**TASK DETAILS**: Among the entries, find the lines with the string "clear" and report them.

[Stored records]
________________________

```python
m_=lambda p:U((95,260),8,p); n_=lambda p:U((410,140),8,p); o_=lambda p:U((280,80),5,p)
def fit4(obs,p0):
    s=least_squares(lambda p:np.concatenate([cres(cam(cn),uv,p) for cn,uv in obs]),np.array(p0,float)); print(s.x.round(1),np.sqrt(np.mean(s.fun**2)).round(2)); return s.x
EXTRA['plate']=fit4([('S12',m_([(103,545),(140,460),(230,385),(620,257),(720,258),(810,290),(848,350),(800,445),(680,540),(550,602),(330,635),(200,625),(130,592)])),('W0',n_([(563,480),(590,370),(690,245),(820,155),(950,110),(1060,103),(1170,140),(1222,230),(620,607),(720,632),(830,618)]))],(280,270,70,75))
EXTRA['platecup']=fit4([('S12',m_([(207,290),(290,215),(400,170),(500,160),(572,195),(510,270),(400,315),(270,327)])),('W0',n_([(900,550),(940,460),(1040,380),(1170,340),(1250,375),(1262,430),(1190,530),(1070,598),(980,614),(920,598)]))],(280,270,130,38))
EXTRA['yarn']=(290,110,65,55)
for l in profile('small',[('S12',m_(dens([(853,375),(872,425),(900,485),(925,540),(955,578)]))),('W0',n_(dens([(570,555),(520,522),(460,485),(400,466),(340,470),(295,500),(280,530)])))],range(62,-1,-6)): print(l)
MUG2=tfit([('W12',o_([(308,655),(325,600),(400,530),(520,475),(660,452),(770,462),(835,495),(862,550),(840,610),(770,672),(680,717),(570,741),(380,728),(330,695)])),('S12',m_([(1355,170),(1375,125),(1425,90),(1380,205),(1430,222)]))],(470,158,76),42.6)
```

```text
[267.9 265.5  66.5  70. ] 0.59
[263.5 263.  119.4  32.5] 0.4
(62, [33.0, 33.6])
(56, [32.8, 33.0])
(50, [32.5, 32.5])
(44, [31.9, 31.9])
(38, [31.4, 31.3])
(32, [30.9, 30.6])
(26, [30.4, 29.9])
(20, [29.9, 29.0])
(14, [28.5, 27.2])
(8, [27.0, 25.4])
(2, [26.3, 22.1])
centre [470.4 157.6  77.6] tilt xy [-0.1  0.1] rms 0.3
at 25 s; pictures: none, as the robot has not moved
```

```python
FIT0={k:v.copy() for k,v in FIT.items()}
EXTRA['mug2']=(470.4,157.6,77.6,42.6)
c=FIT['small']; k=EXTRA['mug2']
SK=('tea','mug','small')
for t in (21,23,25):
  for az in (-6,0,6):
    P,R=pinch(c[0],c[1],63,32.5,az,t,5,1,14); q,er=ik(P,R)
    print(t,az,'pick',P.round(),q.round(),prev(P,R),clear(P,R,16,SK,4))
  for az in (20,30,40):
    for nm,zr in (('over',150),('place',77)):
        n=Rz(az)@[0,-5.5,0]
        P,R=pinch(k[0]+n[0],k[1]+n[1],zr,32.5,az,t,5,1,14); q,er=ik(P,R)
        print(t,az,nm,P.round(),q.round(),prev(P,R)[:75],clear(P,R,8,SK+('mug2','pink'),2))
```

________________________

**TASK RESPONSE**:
    print(t,az,'pick',P.round(),q.round(),prev(P,R),clear(P,R,16,SK,4))
        print(t,az,nm,P.round(),q.round(),prev(P,R)[:75],clear(P,R,8,SK+('mug2','pink'),2))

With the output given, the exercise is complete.